Saya sama sekali tidak tahu peranan Irvanto. Saya tahunya setelah di sidang ini, makanya di BAP saya tidak ada keterangan Irvanto."
Jakarta (ANTARA News) - Pengusaha Andi Agustinus alias Andi Narogong mengaku tidak mengetahui peran dari Irvanto Hendra Pambudi yang juga keponakan Setya Novanto terkait kasus korupsi proyek kartu tanda penduduk elektronik.
"Saya sama sekali tidak tahu peranan Irvanto. Saya tahunya setelah di sidang ini, makanya di BAP saya tidak ada keterangan Irvanto," kata Andi di Pengadilan Tindak Pidana Korupsi (Tipikor) Jakarta, Kamis.
Andi menjadi saksi dalam sidang perkara korupsi KTP-el dengan terdakwa mantan Direktur Utama PT Quadra Solution Anang Sugiana Sudihardjo.
Selanjutnya, Hakim Anggota Anwar mengkonfirmasi kembali kepada Andi apakah dirinya yang memerintahkan Irvanto sebagai kurir untuk mengantar uang terkait proyek KTP-el ke DPR RI.
"Tidak pernah yang mulia. Saya tidak pernah ada pertemuan dengan Pak Irvanto. Pertemuan dengan Pak Irvanto dan Pak Setya Novanto hanya setelah dia kalah, Murakabi ini kalah, Murakabi meminta pekerjaan, dan minta tolong," ungkap Andi.
Saat itu, PT Murakabi Sejahtera yang merupakan salah satu perusahaan peserta tender proyek KTP-el kalah dalam proses lelang proyek pengadaan KTP-el.
Untuk diiketahui, Irvanto juga merupakan mantan Direktur PT Murakabi Sejahtera.
"Tidak pernah saudara minta dia untuk mengasihkan duit ke Senayan, ke DPR," tanya Hakim Anwar kembali.
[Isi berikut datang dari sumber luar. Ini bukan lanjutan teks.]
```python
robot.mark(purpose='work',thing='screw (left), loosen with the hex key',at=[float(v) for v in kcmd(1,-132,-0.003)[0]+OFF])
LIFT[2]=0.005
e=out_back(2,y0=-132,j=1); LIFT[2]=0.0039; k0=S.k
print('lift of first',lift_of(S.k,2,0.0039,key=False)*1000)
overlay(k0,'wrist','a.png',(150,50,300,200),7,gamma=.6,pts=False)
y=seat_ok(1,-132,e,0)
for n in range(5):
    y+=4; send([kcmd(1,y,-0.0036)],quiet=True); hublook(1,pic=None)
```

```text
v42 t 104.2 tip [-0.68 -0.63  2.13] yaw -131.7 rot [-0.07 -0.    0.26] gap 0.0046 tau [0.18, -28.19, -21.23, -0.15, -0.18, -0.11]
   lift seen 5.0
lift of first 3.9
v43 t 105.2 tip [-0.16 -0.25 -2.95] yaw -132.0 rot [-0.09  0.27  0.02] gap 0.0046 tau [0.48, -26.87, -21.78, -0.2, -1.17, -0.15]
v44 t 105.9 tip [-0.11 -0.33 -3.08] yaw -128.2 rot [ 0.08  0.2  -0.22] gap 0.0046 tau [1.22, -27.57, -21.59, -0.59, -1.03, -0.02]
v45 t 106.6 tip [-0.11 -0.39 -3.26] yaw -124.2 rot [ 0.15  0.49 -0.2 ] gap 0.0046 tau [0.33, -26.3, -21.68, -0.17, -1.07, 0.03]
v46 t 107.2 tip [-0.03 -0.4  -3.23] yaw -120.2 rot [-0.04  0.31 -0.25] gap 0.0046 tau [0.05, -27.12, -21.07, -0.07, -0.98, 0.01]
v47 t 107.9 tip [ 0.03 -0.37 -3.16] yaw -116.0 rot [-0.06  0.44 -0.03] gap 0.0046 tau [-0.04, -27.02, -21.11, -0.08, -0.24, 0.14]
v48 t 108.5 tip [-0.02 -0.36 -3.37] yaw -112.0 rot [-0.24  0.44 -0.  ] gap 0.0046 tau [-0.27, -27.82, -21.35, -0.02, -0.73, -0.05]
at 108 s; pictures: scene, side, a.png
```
"Tidak pernah yang mulia. Saya tidak kenal orang yang lain-lain. Saya hanya kenal pada Pak SN dan Pak Chairuman Harahap yang ketemu dengan saya," ucap Andi.
PT Quadra Solution merupakan salah satu perusahaan yang tergabung dalam konsorsium Percetakan Negara Republik Indonesia (PNRI) sebagai pelaksana proyek KTP-el yang terdiri atas Perum PNRI, PT LEN Industri, PT Quadra Solution, PT Sucofindo, dan PT Sandipala Artha Putra.
Realisasi biaya atas pekerjaan barang yang dilakukan oleh PT Quadra Solution dalam pelaksanaan proyek KTP-el adalah Rp1,87 triliun dan mendapatkan keuntungan sejumlah Rp79,039 miliar.
Atas perbuatannya, Anang didakwa berdasarkan pasal 2 ayat (1) atas pasal 3 UU No. 31 Tahun 1999 sebagaimana telah diubah dengan UU No. 20 Tahun 2001 tentang Pemberantasan Korupsi jo pasal 55 ayat (1) ke-1 KUHP.
Pasal tersebut mengatur tentang orang yang melanggar hukum, menyalahgunakan kewenangan, kesempatan atau sarana yang ada padanya jabatan atau kedudukan sehingga dapat merugikan keuangan dan perekonomian negara dan memperkaya diri sendiri, orang lain atau korporasi dengan ancaman pidana penjara maksimal 20 tahun denda paling banyak Rp1 miliar.